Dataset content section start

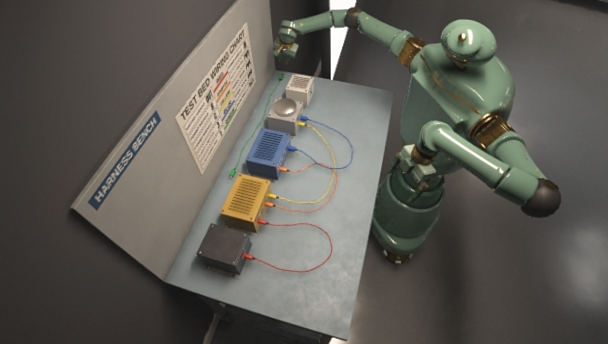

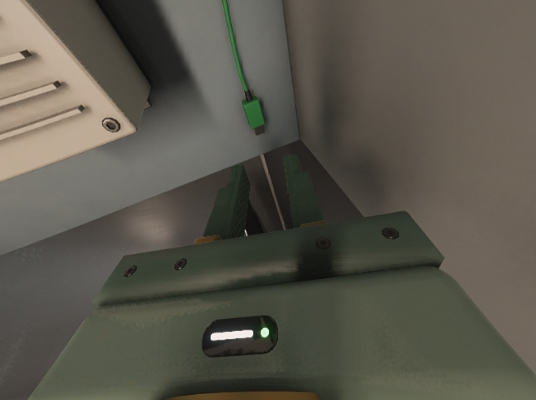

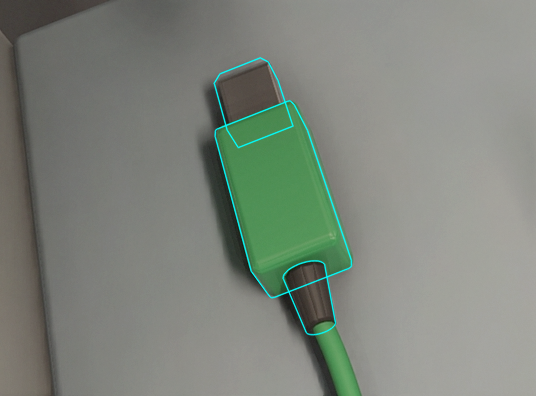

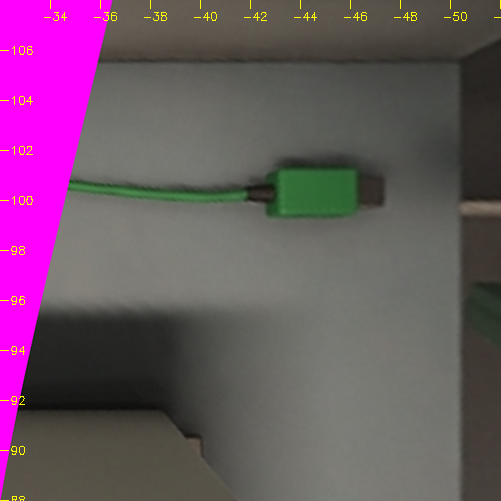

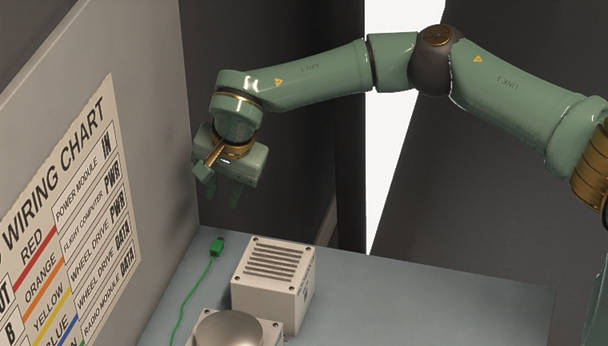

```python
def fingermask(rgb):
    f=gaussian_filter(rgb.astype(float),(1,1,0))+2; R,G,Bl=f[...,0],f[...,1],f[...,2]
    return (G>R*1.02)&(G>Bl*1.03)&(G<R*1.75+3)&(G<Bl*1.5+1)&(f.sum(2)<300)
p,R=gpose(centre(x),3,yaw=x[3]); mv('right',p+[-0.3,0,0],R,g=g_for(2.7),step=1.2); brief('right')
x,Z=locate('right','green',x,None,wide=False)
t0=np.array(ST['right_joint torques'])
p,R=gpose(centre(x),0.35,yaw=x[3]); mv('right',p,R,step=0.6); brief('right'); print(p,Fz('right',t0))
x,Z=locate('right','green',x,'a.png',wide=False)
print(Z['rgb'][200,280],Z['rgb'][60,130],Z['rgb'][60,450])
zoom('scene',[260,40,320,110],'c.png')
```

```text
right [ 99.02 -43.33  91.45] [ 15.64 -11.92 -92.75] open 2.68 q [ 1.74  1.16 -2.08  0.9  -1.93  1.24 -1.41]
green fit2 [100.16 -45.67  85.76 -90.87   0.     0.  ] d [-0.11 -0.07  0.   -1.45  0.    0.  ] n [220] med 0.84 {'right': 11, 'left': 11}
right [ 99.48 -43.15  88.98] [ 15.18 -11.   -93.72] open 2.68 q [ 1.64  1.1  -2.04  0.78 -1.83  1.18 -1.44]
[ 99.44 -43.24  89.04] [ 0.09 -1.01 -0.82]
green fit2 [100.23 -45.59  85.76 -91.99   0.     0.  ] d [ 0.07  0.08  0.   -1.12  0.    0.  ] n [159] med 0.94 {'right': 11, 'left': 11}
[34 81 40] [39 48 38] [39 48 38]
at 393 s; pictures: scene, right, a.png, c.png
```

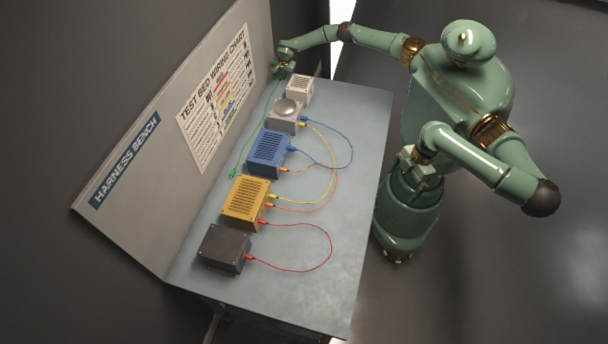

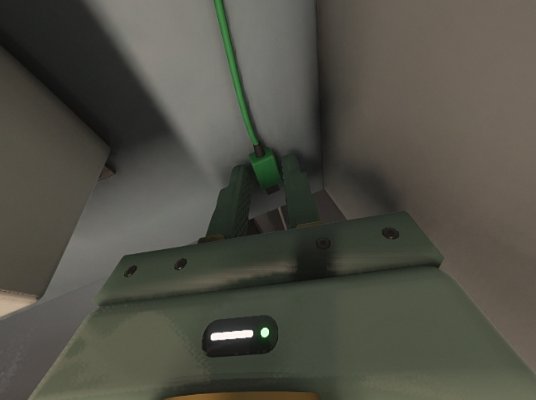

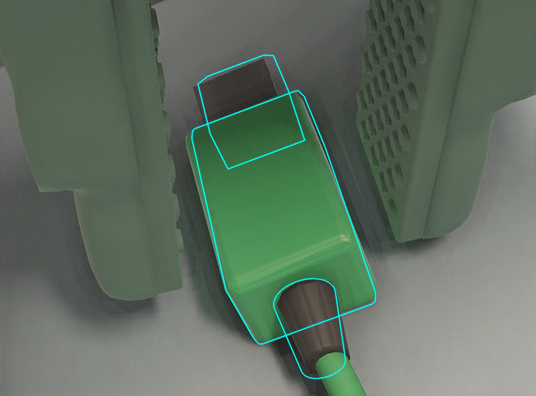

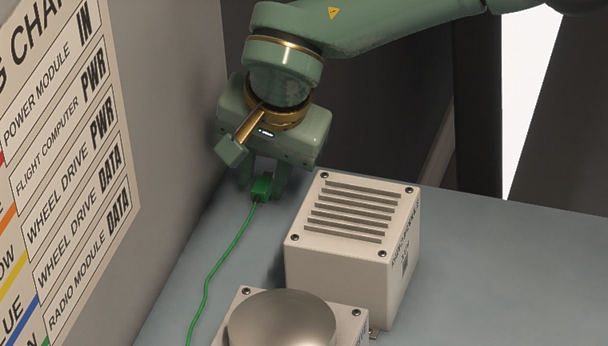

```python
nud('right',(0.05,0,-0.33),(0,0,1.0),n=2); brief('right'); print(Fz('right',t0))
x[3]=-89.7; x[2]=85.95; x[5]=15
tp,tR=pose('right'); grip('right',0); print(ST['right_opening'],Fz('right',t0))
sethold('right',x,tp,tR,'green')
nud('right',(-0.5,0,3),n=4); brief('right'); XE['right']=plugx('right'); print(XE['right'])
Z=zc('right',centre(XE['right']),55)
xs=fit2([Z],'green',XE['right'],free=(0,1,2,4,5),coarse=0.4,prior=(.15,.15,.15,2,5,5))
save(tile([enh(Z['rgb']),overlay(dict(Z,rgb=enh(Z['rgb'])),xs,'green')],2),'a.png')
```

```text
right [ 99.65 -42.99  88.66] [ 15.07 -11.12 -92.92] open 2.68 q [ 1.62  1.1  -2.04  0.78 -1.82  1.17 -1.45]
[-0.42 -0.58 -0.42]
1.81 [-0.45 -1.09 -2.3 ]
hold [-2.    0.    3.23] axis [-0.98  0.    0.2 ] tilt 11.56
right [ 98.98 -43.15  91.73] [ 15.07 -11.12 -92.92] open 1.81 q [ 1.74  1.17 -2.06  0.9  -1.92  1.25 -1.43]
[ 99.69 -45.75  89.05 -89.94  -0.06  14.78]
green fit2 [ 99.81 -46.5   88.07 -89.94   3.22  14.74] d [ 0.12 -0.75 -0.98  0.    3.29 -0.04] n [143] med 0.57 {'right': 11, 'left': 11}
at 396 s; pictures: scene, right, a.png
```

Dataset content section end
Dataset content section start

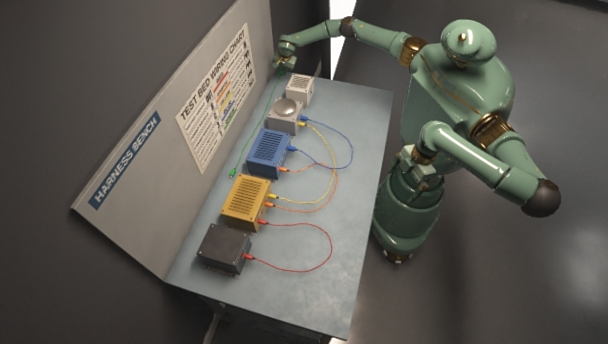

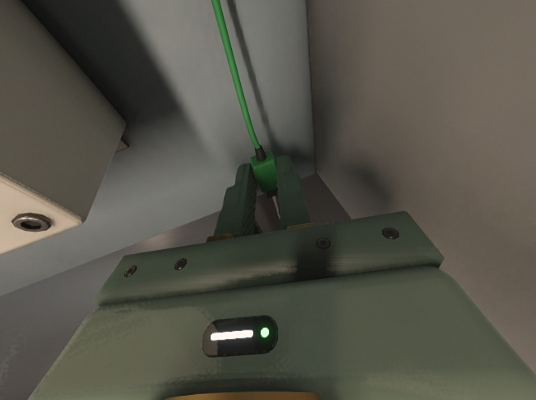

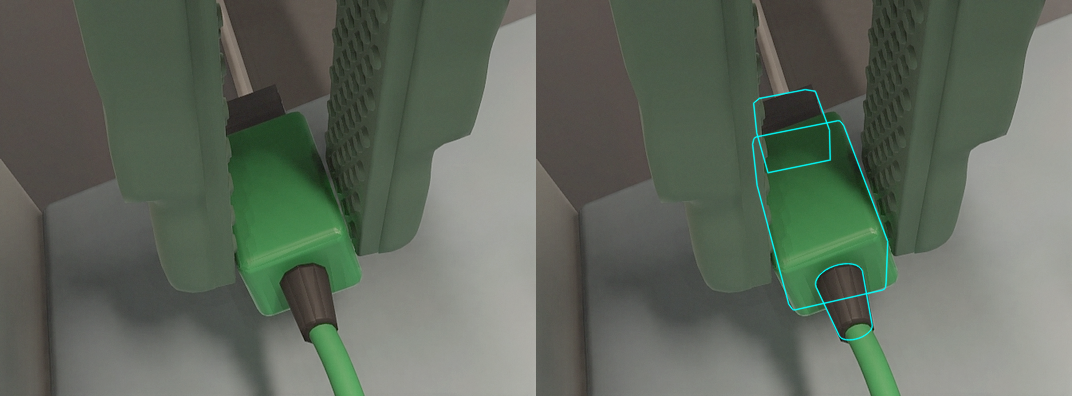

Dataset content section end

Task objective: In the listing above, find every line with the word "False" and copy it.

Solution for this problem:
x,Z=locate('right','green',x,None,wide=False)
x,Z=locate('right','green',x,'a.png',wide=False)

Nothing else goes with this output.